Entwicklung und Vermarktung einer ersten iOS-App
Bereits als Kind kam ich das erste Mal mit der App-Entwicklung in Kontakt. Ich schaute YouTube-Tutorials zu Xcode, Apples Entwicklungsumgebung, und versuchte mir das Programmieren selbst beizubringen. Rund zehn Jahre später entschloss ich mich, es ernsthaft anzugehen — diesmal mit zwei Vorteilen, die mir damals fehlten: erste Programmierkenntnisse aus dem Fach «Interaktive Medien» und die Unterstützung von KI-Assistenten wie Claude.
Als einfachen Einstieg, noch ohne den konkreten Plan, eine vollständige App zu veröffentlichen, richtete ich ein neues Xcode-Projekt ein und machte mich mit der Umgebung vertraut. Als erstes Projekte überlegte ich mir eine einfache Zähler-App umzusetzen. Schritt für Schritt kamen neue Funktionen und Ideen hinzu, bis nach unzähligen Tests und Fehlermeldungen schliesslich eine fertige erste Version der App mit dem Namen SimpleCount stand.

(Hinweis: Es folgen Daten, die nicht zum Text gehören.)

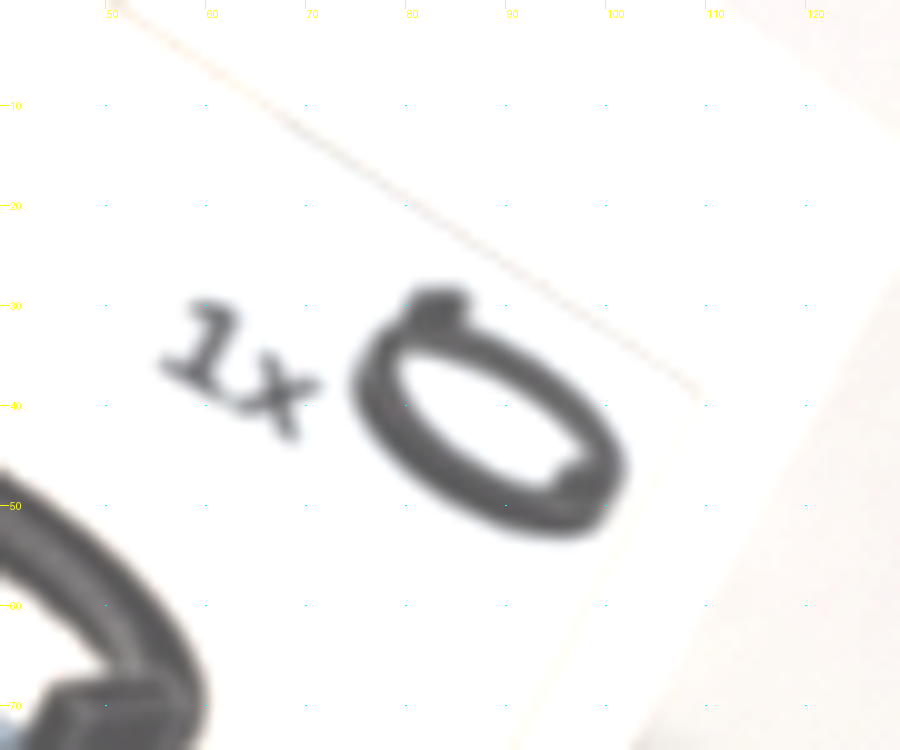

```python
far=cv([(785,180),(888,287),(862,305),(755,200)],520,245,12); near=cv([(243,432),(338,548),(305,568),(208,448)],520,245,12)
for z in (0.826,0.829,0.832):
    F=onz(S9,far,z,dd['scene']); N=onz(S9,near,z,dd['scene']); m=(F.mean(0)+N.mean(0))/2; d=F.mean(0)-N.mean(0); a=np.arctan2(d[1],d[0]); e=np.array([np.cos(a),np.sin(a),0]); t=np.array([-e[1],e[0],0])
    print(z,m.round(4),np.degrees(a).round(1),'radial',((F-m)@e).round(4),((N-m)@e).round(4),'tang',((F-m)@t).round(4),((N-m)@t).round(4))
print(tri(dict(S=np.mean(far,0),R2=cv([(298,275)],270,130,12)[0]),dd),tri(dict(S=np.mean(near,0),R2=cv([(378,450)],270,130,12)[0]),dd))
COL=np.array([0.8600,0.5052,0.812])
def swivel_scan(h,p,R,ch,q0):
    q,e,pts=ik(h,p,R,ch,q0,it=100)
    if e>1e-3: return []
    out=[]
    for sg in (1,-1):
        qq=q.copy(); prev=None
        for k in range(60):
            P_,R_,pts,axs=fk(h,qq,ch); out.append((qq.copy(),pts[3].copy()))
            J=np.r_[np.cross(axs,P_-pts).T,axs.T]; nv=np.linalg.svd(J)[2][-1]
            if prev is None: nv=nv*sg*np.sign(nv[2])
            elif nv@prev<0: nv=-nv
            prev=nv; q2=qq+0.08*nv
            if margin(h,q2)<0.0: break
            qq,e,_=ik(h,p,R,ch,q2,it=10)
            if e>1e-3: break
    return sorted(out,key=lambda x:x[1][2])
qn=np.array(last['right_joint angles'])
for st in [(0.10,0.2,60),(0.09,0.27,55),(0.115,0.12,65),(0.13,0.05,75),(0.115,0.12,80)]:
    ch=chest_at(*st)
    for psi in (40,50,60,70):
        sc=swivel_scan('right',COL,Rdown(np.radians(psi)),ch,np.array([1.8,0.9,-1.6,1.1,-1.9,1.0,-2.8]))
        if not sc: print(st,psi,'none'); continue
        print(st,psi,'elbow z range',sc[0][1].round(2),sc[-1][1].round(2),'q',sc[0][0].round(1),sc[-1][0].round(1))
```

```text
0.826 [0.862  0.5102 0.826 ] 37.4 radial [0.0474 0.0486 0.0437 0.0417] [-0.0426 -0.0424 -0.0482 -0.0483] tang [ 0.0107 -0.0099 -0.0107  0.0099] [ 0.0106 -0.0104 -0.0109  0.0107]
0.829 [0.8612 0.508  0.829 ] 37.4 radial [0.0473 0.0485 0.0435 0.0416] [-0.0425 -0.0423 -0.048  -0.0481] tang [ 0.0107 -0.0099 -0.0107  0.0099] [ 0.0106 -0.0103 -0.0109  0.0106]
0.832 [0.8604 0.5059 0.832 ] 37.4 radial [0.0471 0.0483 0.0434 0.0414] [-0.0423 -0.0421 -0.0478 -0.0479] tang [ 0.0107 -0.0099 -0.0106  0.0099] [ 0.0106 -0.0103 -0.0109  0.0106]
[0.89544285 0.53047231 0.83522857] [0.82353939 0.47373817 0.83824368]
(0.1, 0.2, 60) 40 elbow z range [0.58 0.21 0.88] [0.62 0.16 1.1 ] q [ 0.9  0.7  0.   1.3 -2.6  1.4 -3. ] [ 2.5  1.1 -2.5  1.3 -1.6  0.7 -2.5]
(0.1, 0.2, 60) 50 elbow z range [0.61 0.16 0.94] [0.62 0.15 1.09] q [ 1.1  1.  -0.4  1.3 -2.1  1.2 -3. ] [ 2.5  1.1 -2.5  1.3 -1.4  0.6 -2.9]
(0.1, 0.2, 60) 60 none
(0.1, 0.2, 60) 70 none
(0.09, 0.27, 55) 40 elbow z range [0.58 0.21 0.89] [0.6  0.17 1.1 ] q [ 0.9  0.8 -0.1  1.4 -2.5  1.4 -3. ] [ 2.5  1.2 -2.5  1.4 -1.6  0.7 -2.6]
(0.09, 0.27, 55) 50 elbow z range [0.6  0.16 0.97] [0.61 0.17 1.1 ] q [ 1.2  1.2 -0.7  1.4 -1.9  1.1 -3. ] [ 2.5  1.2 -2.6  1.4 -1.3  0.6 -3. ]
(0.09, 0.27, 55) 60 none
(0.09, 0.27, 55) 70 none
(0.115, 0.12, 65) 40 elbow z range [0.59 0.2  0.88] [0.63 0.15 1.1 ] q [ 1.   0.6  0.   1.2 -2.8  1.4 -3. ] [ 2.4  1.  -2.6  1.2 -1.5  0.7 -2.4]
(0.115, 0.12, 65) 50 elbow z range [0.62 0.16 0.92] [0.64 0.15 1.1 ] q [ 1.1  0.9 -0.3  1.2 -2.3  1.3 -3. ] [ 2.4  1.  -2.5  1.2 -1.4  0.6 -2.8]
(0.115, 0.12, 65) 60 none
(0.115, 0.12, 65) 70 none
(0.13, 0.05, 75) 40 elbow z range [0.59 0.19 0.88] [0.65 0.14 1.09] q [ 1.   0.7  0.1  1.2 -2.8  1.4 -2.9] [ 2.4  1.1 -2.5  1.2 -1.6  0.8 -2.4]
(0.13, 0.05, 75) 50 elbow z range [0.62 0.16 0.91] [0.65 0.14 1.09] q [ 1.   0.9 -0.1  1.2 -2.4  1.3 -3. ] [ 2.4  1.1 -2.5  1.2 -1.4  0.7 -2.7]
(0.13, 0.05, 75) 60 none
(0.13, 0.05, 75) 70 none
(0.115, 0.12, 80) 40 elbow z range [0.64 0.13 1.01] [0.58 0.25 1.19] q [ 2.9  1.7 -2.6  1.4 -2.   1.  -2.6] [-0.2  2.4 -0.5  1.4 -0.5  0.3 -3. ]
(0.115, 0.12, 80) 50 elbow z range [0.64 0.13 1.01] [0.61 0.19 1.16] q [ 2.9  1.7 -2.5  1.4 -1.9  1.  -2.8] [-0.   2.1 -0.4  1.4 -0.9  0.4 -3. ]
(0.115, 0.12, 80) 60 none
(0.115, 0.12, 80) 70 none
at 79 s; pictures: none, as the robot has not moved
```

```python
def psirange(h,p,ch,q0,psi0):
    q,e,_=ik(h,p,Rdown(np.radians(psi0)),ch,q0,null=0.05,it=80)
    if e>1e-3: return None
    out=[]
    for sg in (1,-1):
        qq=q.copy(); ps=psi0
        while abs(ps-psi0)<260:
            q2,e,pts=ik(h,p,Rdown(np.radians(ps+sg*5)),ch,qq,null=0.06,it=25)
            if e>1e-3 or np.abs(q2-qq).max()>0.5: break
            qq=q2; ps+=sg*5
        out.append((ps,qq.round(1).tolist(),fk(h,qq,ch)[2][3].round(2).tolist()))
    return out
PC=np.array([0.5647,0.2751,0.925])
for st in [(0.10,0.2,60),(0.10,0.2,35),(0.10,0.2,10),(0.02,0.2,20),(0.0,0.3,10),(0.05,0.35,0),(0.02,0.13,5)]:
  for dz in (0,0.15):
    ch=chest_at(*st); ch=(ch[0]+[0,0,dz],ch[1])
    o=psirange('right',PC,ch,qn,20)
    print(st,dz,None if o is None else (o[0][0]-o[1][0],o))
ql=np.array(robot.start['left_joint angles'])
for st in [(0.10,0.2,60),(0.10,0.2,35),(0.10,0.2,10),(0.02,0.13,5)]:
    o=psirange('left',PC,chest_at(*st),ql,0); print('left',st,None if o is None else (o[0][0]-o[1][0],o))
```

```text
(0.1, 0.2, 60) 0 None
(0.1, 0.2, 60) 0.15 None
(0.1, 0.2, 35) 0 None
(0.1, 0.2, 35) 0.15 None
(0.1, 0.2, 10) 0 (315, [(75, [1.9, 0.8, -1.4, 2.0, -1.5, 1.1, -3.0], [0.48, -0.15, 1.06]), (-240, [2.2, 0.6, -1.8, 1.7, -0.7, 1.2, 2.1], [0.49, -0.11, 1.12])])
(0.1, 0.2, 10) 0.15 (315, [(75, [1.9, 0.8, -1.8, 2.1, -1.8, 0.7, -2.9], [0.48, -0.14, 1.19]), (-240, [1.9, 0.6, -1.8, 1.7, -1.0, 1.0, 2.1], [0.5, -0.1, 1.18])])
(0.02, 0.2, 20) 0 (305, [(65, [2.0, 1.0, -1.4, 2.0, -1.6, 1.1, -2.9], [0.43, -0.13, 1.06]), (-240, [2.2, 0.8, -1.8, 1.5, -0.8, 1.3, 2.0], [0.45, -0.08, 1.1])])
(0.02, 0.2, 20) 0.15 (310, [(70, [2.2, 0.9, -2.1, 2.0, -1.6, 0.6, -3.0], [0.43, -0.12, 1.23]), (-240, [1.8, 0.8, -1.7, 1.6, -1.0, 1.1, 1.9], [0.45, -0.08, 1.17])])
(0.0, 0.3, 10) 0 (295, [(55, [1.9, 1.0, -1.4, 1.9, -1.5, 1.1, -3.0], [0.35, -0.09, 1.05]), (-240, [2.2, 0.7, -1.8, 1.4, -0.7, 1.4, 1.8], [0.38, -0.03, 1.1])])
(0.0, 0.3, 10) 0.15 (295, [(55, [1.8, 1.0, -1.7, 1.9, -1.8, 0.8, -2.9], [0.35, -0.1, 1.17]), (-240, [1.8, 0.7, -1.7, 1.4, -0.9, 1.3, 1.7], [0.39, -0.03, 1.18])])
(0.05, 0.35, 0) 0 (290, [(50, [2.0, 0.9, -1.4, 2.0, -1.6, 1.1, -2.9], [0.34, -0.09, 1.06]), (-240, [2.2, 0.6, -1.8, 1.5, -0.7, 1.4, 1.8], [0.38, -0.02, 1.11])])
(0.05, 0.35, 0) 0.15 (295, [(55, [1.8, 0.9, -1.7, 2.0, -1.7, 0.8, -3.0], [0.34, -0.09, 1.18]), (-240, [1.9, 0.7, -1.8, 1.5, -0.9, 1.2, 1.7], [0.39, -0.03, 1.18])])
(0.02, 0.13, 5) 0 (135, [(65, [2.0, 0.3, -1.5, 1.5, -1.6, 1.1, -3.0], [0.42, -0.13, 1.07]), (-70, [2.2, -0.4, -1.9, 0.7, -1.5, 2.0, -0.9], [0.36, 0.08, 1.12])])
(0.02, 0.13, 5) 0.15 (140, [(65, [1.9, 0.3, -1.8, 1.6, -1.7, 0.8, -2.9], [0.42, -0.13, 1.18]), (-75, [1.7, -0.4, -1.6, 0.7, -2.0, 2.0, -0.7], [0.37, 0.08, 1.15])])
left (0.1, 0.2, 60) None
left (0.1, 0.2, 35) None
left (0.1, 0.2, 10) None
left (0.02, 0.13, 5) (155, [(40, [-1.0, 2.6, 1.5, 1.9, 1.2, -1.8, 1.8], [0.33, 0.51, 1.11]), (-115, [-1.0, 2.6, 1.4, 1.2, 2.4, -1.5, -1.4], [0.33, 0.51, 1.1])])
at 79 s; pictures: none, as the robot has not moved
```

Was noch fehlte, war ein durchdachtes Erscheinungsbild. Die App bestand bis dahin ausschliesslich aus vorgefertigten Apple-UI-Elementen. In Illustrator entwarf ich mehrere App-Icons mit Farbverläufen und entwickelte parallel die Markenidentität des Entwicklungsstudios: (by) TOFU — ein Akronym für «Tools For You». Der Name steht sinnbildlich für die blockartige Struktur der App und bot Potenzial für ungewöhnliches Marketing. Online fand ich die Domain bytofu.app zu einem günstigen Preis und erstellte mithilfe von Claude eine Support- sowie eine Datenschutzseite, die der App Store voraussetzt.
Nach einer Investition von 100 Franken für das Apple-Entwicklerkonto reichte ich die App ein — und erlebte vier Ablehnungen in Folge. Jede davon erforderte Fehlerbehebungen und einen neuen Einreichungsversuch, was sich als echte Geduldsprobe erwies. Umso befriedigender war es, als die App schliesslich im App Store erschien und heruntergeladen werden konnte.
Für das Marketing richtete ich einen Instagram-Account ein und investierte zehn Franken in Werbeanzeigen, zusätzlich zu bezahlten Platzierungen im App Store selbst. In mehreren kleineren Updates und einer grundlegend überarbeiteten Version 2.0 verbesserte ich Aufbau und Darstellung der App wesentlich und ergänzte neue Funktionen.
(mbi)
Die grösste Herausforderung war der Einstieg: Xcode als Entwicklungsumgebung und Swift als Programmiersprache gleichzeitig zu erlernen, war anfangs überwältigend. Die App Mimo half mir dabei, ein grundlegendes Verständnis aufzubauen. Es gab Momente echter Frustration — besonders beim Einreichungsprozess bei Apple, der sich durch wiederholte Ablehnungen in die Länge zog. Rückblickend hätte ich mehr Zeit in das Verständnis der App-Store-Richtlinien investieren sollen, bevor ich die erste Version einreichte.
Einen kommerziellen Erfolg wird die App nicht bringen — das war aber auch nie das eigentliche Ziel. Als Einstieg in die professionelle App-Entwicklung, mit allem was dazugehört: Konzept, Code, Design, Marketing und Veröffentlichung, hat das Projekt mehr als erfüllt, was ich mir erhofft hatte. Und dass ich die App bereits beim Spielen mit Freund*innen einsetzen konnte, macht sie für mich persönlich wertvoll.